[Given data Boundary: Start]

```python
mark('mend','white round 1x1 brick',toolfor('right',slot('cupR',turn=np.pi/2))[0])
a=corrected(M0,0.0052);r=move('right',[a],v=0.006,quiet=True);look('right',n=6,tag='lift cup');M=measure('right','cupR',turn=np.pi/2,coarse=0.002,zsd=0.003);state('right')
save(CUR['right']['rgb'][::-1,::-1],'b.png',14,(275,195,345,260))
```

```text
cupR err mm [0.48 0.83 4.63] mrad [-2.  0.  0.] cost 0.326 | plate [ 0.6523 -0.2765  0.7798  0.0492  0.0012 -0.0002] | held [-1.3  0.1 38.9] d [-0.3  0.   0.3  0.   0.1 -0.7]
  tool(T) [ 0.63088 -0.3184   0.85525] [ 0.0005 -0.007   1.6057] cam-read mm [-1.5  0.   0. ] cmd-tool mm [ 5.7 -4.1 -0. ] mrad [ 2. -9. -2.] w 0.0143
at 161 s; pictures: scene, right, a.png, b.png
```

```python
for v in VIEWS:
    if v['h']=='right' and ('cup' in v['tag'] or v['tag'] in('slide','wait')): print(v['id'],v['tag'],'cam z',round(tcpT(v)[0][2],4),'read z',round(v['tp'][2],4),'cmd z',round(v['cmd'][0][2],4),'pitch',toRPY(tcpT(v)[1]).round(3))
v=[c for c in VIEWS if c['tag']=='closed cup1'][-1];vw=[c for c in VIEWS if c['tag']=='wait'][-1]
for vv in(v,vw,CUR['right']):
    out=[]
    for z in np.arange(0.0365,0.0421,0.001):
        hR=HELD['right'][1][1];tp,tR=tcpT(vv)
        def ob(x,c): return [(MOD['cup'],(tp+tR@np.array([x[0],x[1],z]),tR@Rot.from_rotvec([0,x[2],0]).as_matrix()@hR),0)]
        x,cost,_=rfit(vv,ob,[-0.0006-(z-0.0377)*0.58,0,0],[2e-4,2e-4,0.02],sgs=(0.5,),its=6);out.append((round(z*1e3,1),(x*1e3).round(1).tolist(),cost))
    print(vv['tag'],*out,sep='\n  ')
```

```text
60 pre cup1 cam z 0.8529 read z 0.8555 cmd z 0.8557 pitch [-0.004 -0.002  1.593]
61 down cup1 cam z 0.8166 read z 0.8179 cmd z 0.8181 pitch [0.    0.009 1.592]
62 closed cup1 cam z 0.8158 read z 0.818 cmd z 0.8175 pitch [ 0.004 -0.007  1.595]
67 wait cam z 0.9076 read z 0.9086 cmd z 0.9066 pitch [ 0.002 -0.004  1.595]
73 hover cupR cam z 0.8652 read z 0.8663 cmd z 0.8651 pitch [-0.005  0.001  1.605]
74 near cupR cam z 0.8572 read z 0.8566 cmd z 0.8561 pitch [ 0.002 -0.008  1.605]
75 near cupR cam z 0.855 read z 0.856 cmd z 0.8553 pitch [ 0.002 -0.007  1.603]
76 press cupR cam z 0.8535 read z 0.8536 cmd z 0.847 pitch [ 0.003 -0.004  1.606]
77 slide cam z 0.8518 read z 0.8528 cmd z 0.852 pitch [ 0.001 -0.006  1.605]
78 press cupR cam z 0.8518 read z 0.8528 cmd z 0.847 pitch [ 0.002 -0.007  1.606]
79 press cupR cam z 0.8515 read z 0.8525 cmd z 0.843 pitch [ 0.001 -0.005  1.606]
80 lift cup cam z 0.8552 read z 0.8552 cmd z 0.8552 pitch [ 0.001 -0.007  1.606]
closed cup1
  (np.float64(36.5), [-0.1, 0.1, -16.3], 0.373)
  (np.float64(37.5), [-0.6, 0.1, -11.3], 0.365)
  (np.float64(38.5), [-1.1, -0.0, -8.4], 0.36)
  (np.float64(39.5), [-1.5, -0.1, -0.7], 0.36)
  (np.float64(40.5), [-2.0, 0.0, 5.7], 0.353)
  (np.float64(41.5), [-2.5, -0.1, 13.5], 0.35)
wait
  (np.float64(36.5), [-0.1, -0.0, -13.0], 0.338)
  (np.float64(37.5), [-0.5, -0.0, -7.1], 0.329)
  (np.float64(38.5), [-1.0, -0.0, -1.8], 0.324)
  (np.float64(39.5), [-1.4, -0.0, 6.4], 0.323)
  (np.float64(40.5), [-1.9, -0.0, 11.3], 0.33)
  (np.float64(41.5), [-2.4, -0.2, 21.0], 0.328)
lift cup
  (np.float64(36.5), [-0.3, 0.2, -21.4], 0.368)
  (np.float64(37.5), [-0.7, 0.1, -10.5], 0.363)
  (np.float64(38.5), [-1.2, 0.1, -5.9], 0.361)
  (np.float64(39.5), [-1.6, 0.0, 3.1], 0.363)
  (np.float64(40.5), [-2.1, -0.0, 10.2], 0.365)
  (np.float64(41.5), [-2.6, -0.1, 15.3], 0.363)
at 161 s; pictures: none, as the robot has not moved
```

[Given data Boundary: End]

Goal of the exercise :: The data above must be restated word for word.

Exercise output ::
```python
mark('mend','white round 1x1 brick',toolfor('right',slot('cupR',turn=np.pi/2))[0])
a=corrected(M0,0.0052);r=move('right',[a],v=0.006,quiet=True);look('right',n=6,tag='lift cup');M=measure('right','cupR',turn=np.pi/2,coarse=0.002,zsd=0.003);state('right')
save(CUR['right']['rgb'][::-1,::-1],'b.png',14,(275,195,345,260))
```

```text
cupR err mm [0.48 0.83 4.63] mrad [-2.  0.  0.] cost 0.326 | plate [ 0.6523 -0.2765  0.7798  0.0492  0.0012 -0.0002] | held [-1.3  0.1 38.9] d [-0.3  0.   0.3  0.   0.1 -0.7]
  tool(T) [ 0.63088 -0.3184   0.85525] [ 0.0005 -0.007   1.6057] cam-read mm [-1.5  0.   0. ] cmd-tool mm [ 5.7 -4.1 -0. ] mrad [ 2. -9. -2.] w 0.0143
at 161 s; pictures: scene, right, a.png, b.png
```

```python
for v in VIEWS:
    if v['h']=='right' and ('cup' in v['tag'] or v['tag'] in('slide','wait')): print(v['id'],v['tag'],'cam z',round(tcpT(v)[0][2],4),'read z',round(v['tp'][2],4),'cmd z',round(v['cmd'][0][2],4),'pitch',toRPY(tcpT(v)[1]).round(3))
v=[c for c in VIEWS if c['tag']=='closed cup1'][-1];vw=[c for c in VIEWS if c['tag']=='wait'][-1]
for vv in(v,vw,CUR['right']):
    out=[]
    for z in np.arange(0.0365,0.0421,0.001):
        hR=HELD['right'][1][1];tp,tR=tcpT(vv)
        def ob(x,c): return [(MOD['cup'],(tp+tR@np.array([x[0],x[1],z]),tR@Rot.from_rotvec([0,x[2],0]).as_matrix()@hR),0)]
        x,cost,_=rfit(vv,ob,[-0.0006-(z-0.0377)*0.58,0,0],[2e-4,2e-4,0.02],sgs=(0.5,),its=6);out.append((round(z*1e3,1),(x*1e3).round(1).tolist(),cost))
    print(vv['tag'],*out,sep='\n  ')
```

```text
60 pre cup1 cam z 0.8529 read z 0.8555 cmd z 0.8557 pitch [-0.004 -0.002  1.593]
61 down cup1 cam z 0.8166 read z 0.8179 cmd z 0.8181 pitch [0.    0.009 1.592]
62 closed cup1 cam z 0.8158 read z 0.818 cmd z 0.8175 pitch [ 0.004 -0.007  1.595]
67 wait cam z 0.9076 read z 0.9086 cmd z 0.9066 pitch [ 0.002 -0.004  1.595]
73 hover cupR cam z 0.8652 read z 0.8663 cmd z 0.8651 pitch [-0.005  0.001  1.605]
74 near cupR cam z 0.8572 read z 0.8566 cmd z 0.8561 pitch [ 0.002 -0.008  1.605]
75 near cupR cam z 0.855 read z 0.856 cmd z 0.8553 pitch [ 0.002 -0.007  1.603]
76 press cupR cam z 0.8535 read z 0.8536 cmd z 0.847 pitch [ 0.003 -0.004  1.606]
77 slide cam z 0.8518 read z 0.8528 cmd z 0.852 pitch [ 0.001 -0.006  1.605]
78 press cupR cam z 0.8518 read z 0.8528 cmd z 0.847 pitch [ 0.002 -0.007  1.606]
79 press cupR cam z 0.8515 read z 0.8525 cmd z 0.843 pitch [ 0.001 -0.005  1.606]
80 lift cup cam z 0.8552 read z 0.8552 cmd z 0.8552 pitch [ 0.001 -0.007  1.606]
closed cup1
  (np.float64(36.5), [-0.1, 0.1, -16.3], 0.373)
  (np.float64(37.5), [-0.6, 0.1, -11.3], 0.365)
  (np.float64(38.5), [-1.1, -0.0, -8.4], 0.36)
  (np.float64(39.5), [-1.5, -0.1, -0.7], 0.36)
  (np.float64(40.5), [-2.0, 0.0, 5.7], 0.353)
  (np.float64(41.5), [-2.5, -0.1, 13.5], 0.35)
wait
  (np.float64(36.5), [-0.1, -0.0, -13.0], 0.338)
  (np.float64(37.5), [-0.5, -0.0, -7.1], 0.329)
  (np.float64(38.5), [-1.0, -0.0, -1.8], 0.324)
  (np.float64(39.5), [-1.4, -0.0, 6.4], 0.323)
  (np.float64(40.5), [-1.9, -0.0, 11.3], 0.33)
  (np.float64(41.5), [-2.4, -0.2, 21.0], 0.328)
lift cup
  (np.float64(36.5), [-0.3, 0.2, -21.4], 0.368)
  (np.float64(37.5), [-0.7, 0.1, -10.5], 0.363)
  (np.float64(38.5), [-1.2, 0.1, -5.9], 0.361)
  (np.float64(39.5), [-1.6, 0.0, 3.1], 0.363)
  (np.float64(40.5), [-2.1, -0.0, 10.2], 0.365)
  (np.float64(41.5), [-2.6, -0.1, 15.3], 0.363)
at 161 s; pictures: none, as the robot has not moved
```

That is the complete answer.